Beck, Evelyn T. “A Feminist Critique of Böll’s Ansichten eines Clowns.” University of Dayton Review 12 (Spring, 1976): 19-24. Beck analyzes Hans Schnier as a negative person who exploited Marie. Beck asserts that with Marie, Böll depicted a victim of male domination.

Böll, Heinrich. What’s to Become of the Boy? Or, Something to Do with Books. Translated by Leila Vennewitz. New York: Knopf, 1984. Written just before his death, this is Böll’s longest autobiographical work. In it, he reveals connections between his life and his novels.

Butler, Michael, ed. The Narrative Fiction of Heinrich Böll: Social Conscience and Literary Achievement. New York: Cambridge University Press, 1994. Analyzes Böll’s recurring themes of love, morality, economic pressures, and organized religion and his emphasis on renewal and utopianism.

Conard, Robert C. Heinrich Böll. Boston: G. K. Hall, 1981. A good introduction to Böll’s life and works.

‗‗‗‗‗‗‗. Understanding Heinrich Böll. Columbia: University of South Carolina Press, 1992. Includes a brief biography, a chronology, and a bibliography. In one chapter, Conard analyzes Böll’s major novels, among them The Clown.

Finlay, Frank. On the Rationality of Poetry: Heinrich Böll’s Aesthetic Thinking. Amsterdam: Rodopi, 1996. Discusses Böll’s writings on literature, in which he defends the “rationality of poetry” and expresses his philosophy of aesthetics.

Reid, James Henderson. Heinrich Böll: A German for His Time. Oxford, England: Oswald Wolff, 1988. Reid’s book explores the connections among Böll’s fiction, his life, and his times.

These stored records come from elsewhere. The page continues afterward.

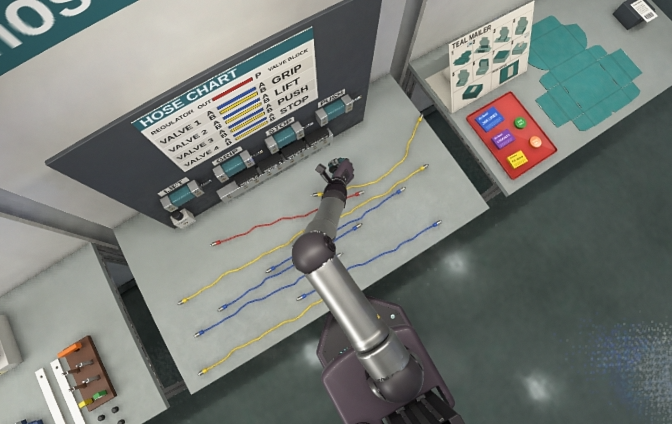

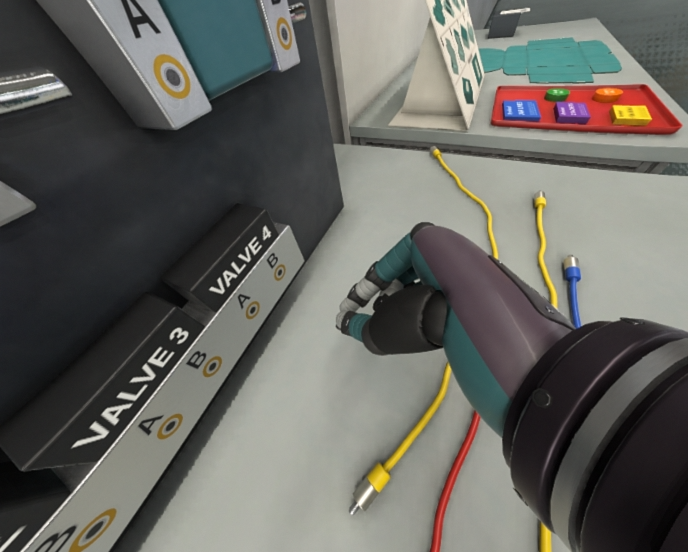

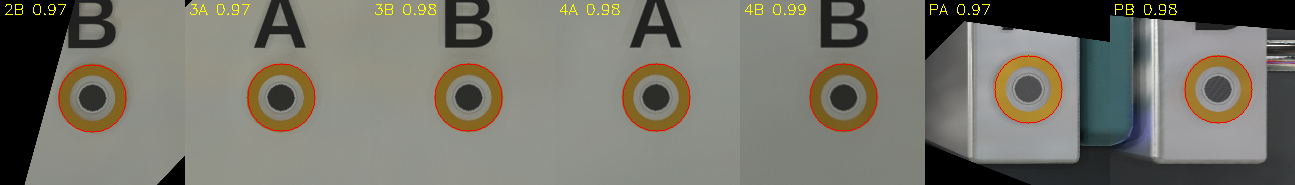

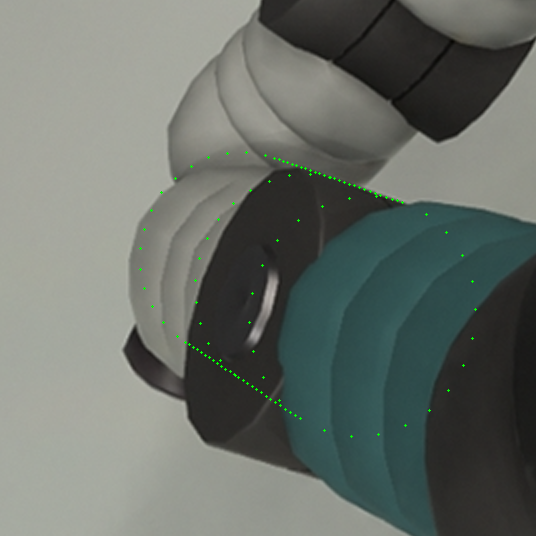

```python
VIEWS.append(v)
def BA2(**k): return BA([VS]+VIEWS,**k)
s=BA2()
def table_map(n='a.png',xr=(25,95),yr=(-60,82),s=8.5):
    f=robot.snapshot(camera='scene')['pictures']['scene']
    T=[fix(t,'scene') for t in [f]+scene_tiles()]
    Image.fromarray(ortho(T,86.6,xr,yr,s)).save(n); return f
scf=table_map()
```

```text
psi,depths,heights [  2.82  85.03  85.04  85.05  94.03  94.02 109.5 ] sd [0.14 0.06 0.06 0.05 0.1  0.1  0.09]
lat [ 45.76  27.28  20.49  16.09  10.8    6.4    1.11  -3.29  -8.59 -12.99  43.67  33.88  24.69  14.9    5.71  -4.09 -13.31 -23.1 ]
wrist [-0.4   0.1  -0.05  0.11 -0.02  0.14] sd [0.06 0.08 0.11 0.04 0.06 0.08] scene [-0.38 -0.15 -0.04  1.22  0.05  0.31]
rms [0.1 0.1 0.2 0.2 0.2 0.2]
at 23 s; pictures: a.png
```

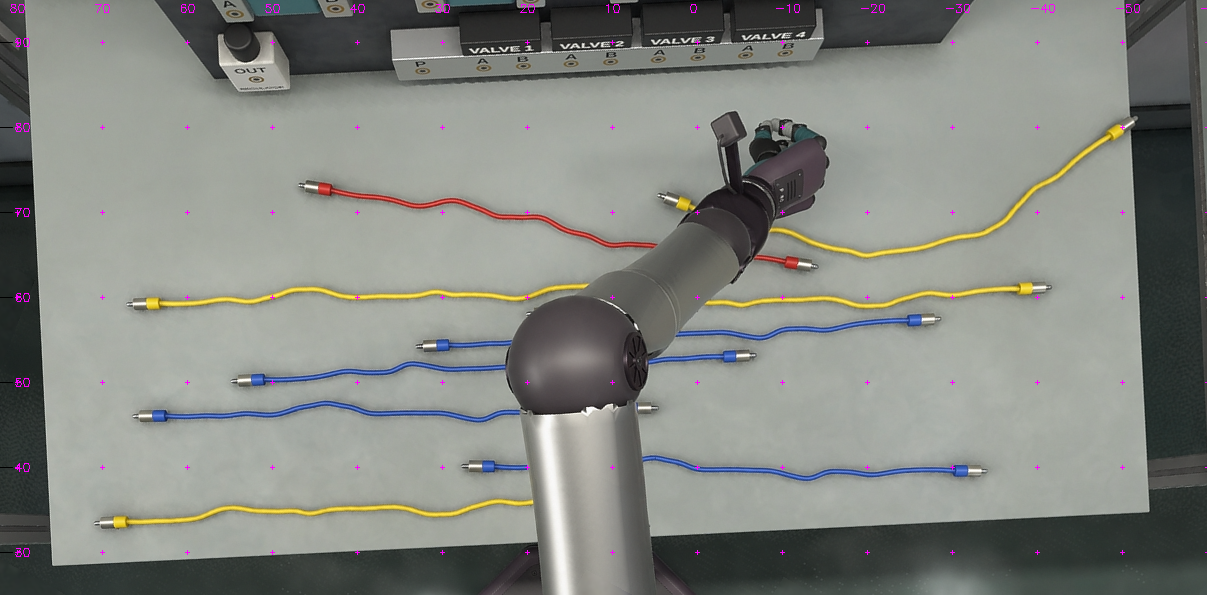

Tachibana, Reiko. Narrative as Counter-Memory: A Half-Century of Postwar Writing in Germany and Japan. New York: State University of New York Press, 1998. Although this book does not discuss The Clown, it analyzes other fictional works in which Böll draws upon his personal memories to describe Germany’s defeat in World War II and its subsequent occupation and reconstruction.

Zachau, Reinhard K. Heinrich Böll: Forty Years of Criticism. Columbia, S.C.: Camden House, 1994. Discusses critical approaches to Böll’s work and evaluates Böll’s influence on subsequent German literature.